DR. ORHAN KARACA
okaraca@ekonomist.com.tr
12 aylık ya da bir başka deyişle yıllık enflasyon hesabından bu negatif oran çıkıp da yerine çok büyük bir pozitif oran girince doğal olarak orada da bir sıçrama yaşandı. Mayıs ayında yüzde 12,15 düzeyinde olan yıllık tüketici enflasyonu haziran ayında yüzde 15,39'u buldu.
KUR ARTTI BÖYLE OLDU
Esasında "mevsim normalleri"ne (son 10 yılın ortalaması) bakılırsa haziran ayında negatif enflasyonla karşılaşmamız gerekirdi. Tüketici enflasyonunda haziran ayı mevsim normalleri yüzde -0,24 olarak hesaplanıyor.
Geçen yıl haziran ayı enflasyonu bu mevsim normallerine çok yakın gerçekleşmişti. Tabii mart ayında döviz kurlarında başlayan yükseliş nedeniyle bu yıl haziran ayında yine negatif enflasyon bekleyen hiç kimse yoktu.
Bu kur etkisi yüzünden nisan ve mayıs aylarından sonra haziran ayında da enflasyonda ciddi bir yükseliş yaşanacağı önceden belliydi. Ancak ekonomik kamuoyundaki haziran ayı tüketici enflasyonu beklentisi yine de nispeten ılımlı bir düzeyde ve yüzde 1,3 dolayında bulunuyordu. Oysa gerçekleşme bunun iki katını buldu.
Bu da döviz kurlarındaki artışın fiyatlama davranışlarında yarattığı bozulmanın sanılandan da vahim olduğunu gösteriyor. Fiyatlama davranışlarındaki bozulma enflasyonun genele yayılmasına neden oluyor.

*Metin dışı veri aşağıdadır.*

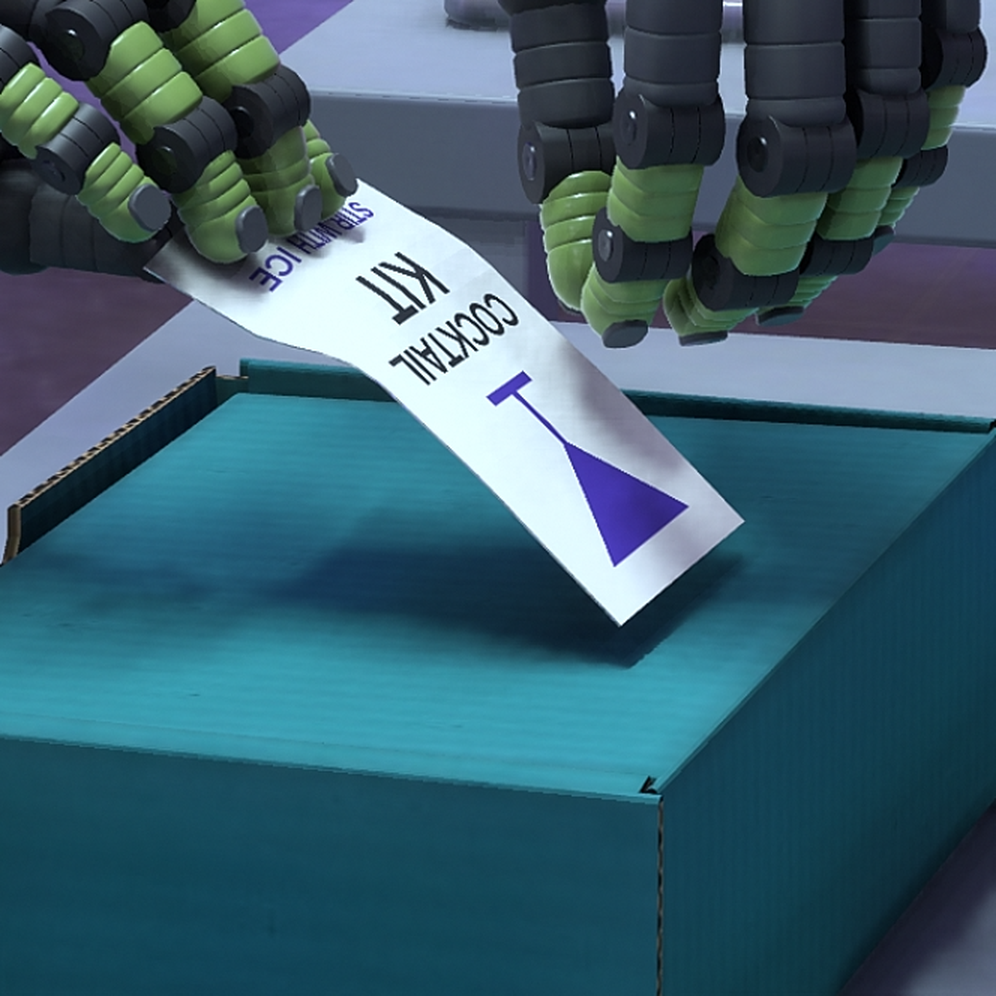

Nitekim haziran ayında TÜFE'deki 12 temel harcama grubundan dokuzunda fiyat artışlarının hem geçen yılın aynı ayındaki seviyesini hem de mevsim normallerini çok aştığı görülüyor.
Yıllık tüketici enflasyonu daha mart ayında yüzde 10,23 düzeyindeydi. Son kur artışı enflasyona öyle bir darbe vurdu ki yıllık tüketici enflasyonu üç ayda yüzde 50 yükseldi. Bu yükseliş nisan ayında 0,61 puanla başlamıştı.
Mayıs ayındaki yükseliş 1,30 puan olurken, haziran ayındaki yükseliş ise 3,24 puanı buldu. Böylece yıllık tüketici enflasyonu 2003=100 bazlı endeksin tarihindeki en yüksek seviyeyi gördü.
Yıllık tüketici enflasyonunun bundan önceki en yüksek seviyesi ise 1994=100 bazlı endekse göre ölçülmüş olan Aralık 2003'teki yüzde 18,4'tü. Yani son yükselişle enflasyonda 15 yıl öncesine geri dönmüş olduk.
İşin kötüsü, enflasyondaki yükseliş önümüzdeki aylarda da sürecek gibi görünüyor. İşler böyle gitmeye devam ederse yıllık tüketici enflasyonu birkaç ay içinde yüzde 17'yi bulabilir. 2018 yılını da bu civarlarda bir yerlerde kapatabilir.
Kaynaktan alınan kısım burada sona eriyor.